Interstate Highway 89 crosses New Hampshire and leads to ski country in Vermont. During the winter it’s very crowded, but not nearly so much as the rare rest stops that seem to be mandatory for families and their children in frantic search for food, a place to pee or both. Hordes of parents and an endless stream of children pour from SUVs packed and strapped with all of the proper ski paraphernalia.
The children are crazed with excitement, hunger, and full bladders. In various states of undress from layers of ski clothes, they scatter towards fulfillment of whatever bodily need is the most pressing. Eventually, however, they all end up where I was standing – in line at the Burger King counter.
Except it wasn’t a line. It was a swarm of seething parents and kids.
Kids were clomping around in ski boots they couldn’t bear to take off.
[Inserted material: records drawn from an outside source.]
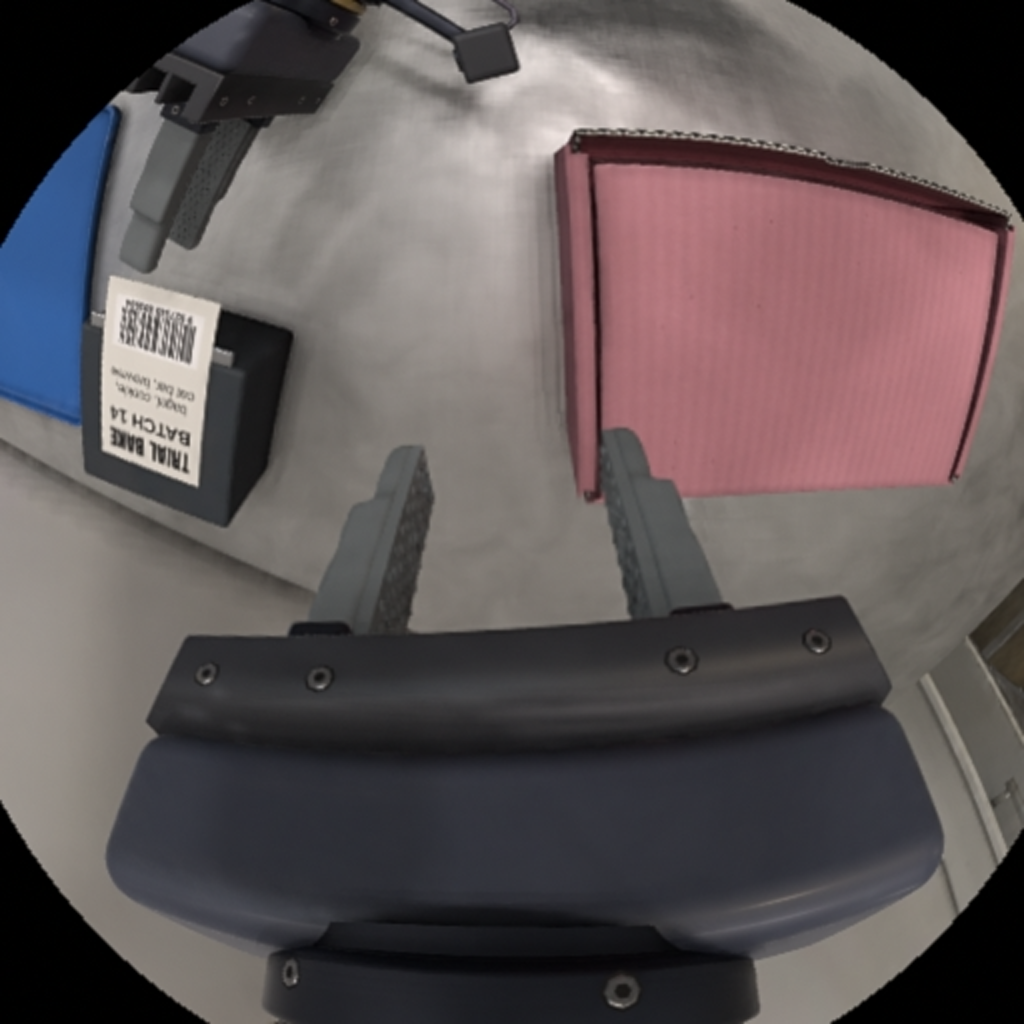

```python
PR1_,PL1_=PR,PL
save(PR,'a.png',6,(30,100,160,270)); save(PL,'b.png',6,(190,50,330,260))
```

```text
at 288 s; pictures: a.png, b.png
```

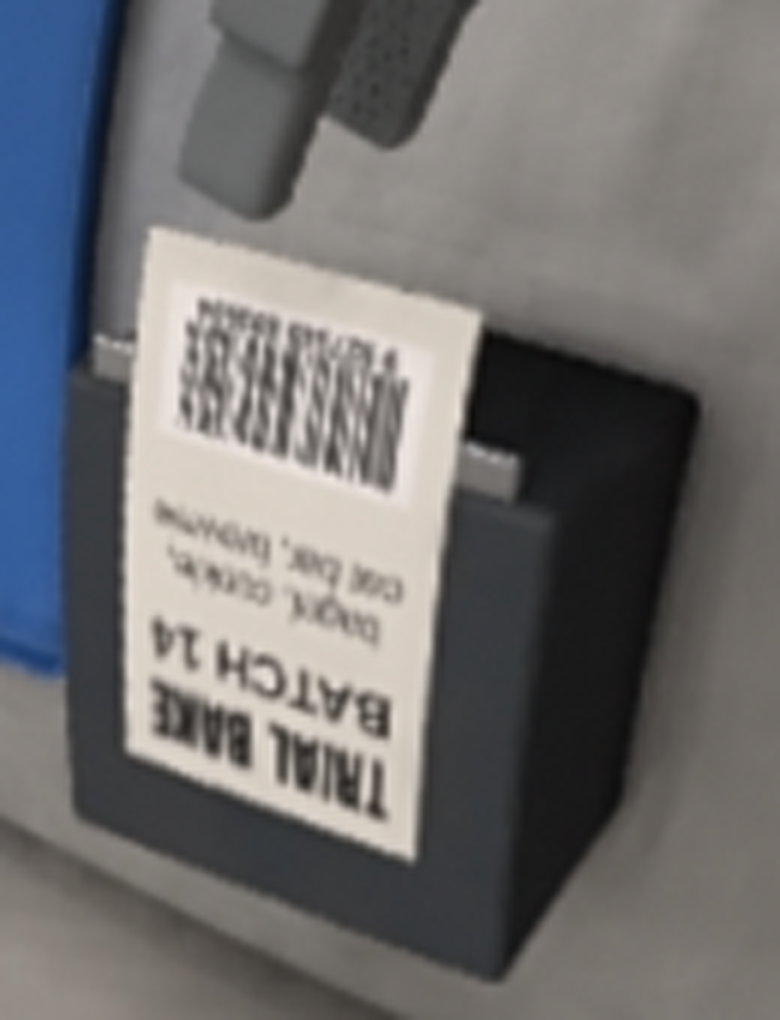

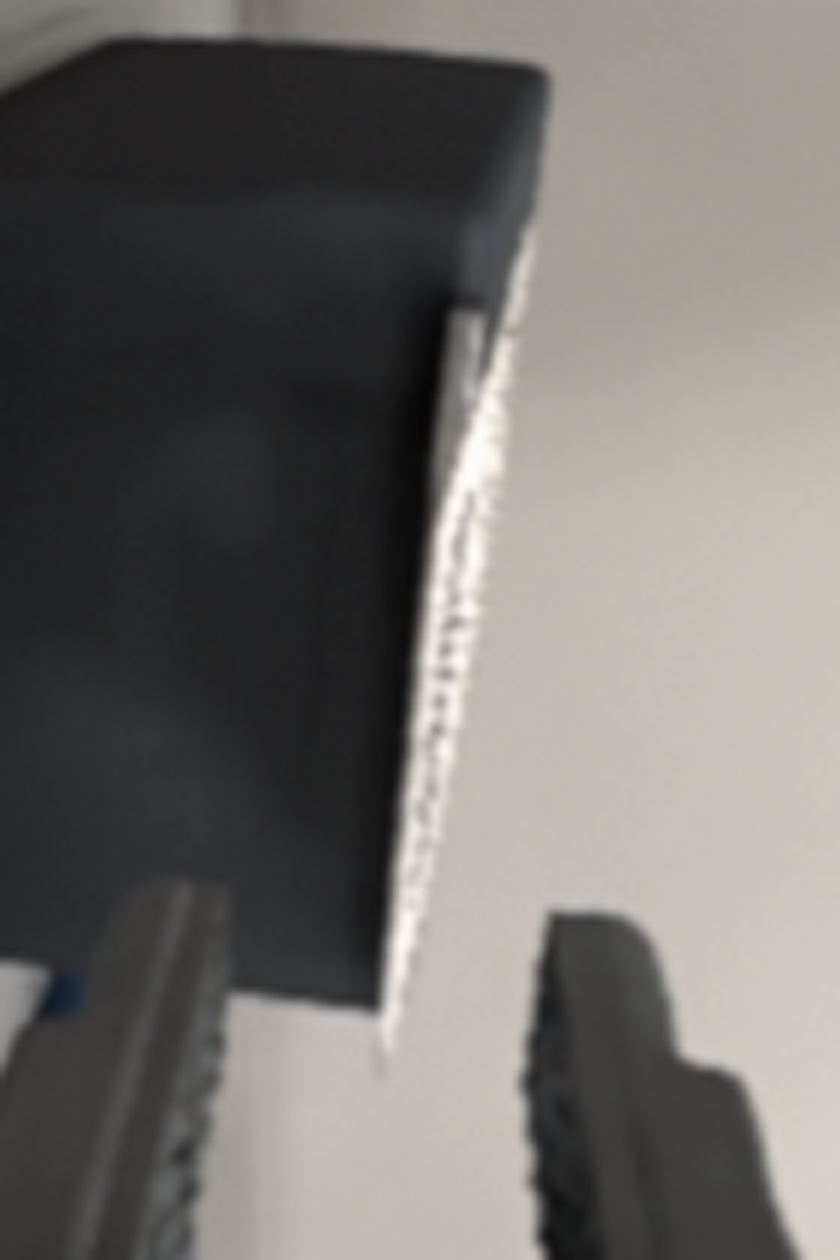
Hats and gloves were dropping everywhere. Parents frantically and fruitlessly were trying to keep track of their kids and their kids’ friends and two gloves and ski cap for each of them. They tried to keep their place in line and collect food preferences for the hungry, hot, sweaty, noisy part of the crowd that belonged to them.
Common courtesy was the first victim of this near-riot. Decorum and self-control followed. The harried adults went from bemused to irritated to outright, out-of-control enraged.
It may be accurately described as an angry mob of American parents and children demanding not only what they wanted, when they wanted it; but also – as the jingle goes – wanting it their way.
The teens in orange and red polyester and their manager in his early thirties were faring no better in trying to govern the ungovernable. The parents, not wanting to yell at their kids’ friends, yelled at the employees instead. The managers, caught between “The customer is always right” and common sense, both got and gave their share of abuse. I can think of no greater definition of chaos than what was happening in the middle of that roadside Burger King that day.
And then I saw a man behind a register I have never forgotten.
He was older than the other employees, maybe in his late fifties; but it was far more than his age that set him apart. Like a second sleeve, his arms were decorated with tattoos long since faded from the youth in which he had sat for them.
Some were the classics of his time: A naked lady with the ace of diamonds; “Lucky Seven” dice; a torn heart with the jagged rip down the middle. “Live Free or Die” in a beautiful flowing script across the upper right forearm, done professionally. Others screamed PRISON in no uncertain terms – ballpoint ink etched in with a sewing needle. Daggers, LOVE – HATE across the knuckles of the four finger of each hand, crude crucifixes were filled in around the professional body art. Assorted initials, too.
Cadillac buyers and old Five and Dimers, the refrain of an old country song, played through my mind as I looked at him.
Years spent working in a psychiatric facility for addicts told me that he was recovering from at least one very severe addiction – probably alcohol, maybe heroin too. The scars on his face, neck and arms said he had been a fighter, too. His sinewy muscles indexed the years he had spent behind bars. He was not a big man, but he was strong and unafraid in the way only people who have survived real fear can be.
His had been a life lived hard. He looked much older than his years. But despite all of these outward signs of a rough-and-tumble New Hampshire Desperado, somehow he exuded peace and kindness to a degree that would be remarkable in any man, but was especially startling in him.
He stood calmly and assuredly behind one of the cash registers, taking orders, placing them and giving change, confidently smoothing out the crumpled bills that were dropped on the wet counter in front of him. He spoke softly and kindly both to the customers and to the teens in orange and red behind him. Nothing seemed to perturb him; on the contrary, the louder the clamor, the greater his calmness.
At first I noticed him as being the only calm presence in this chaos; but as I continued to watch him, I noticed that his peacefulness exuded outward until he was surrounded by an island of calm in the circle of people around him. Without saying a word other than the normal customer service banter, he created an eye in the middle of the storm that was threatening to drown the Burger King that Saturday.
How could a middle-aged ex-con working in a rest stop Burger King have such a powerful effect on literally everyone around him?
I stood and watched, transfixed by what I was seeing and was amazed when a wave of that calm, peaceful, subtle joy reached even me, more than 20 feet away. I became centered, present, clear and certain. Around him a radius of adults and kids alike fell quiet, patient, calm and considerate of one another. It was if he were exuding peace by his very presence.
As if I had gotten what I had come for, I left the Burger King and got back into my car.
“I just saw Jesus,” I said to my companion.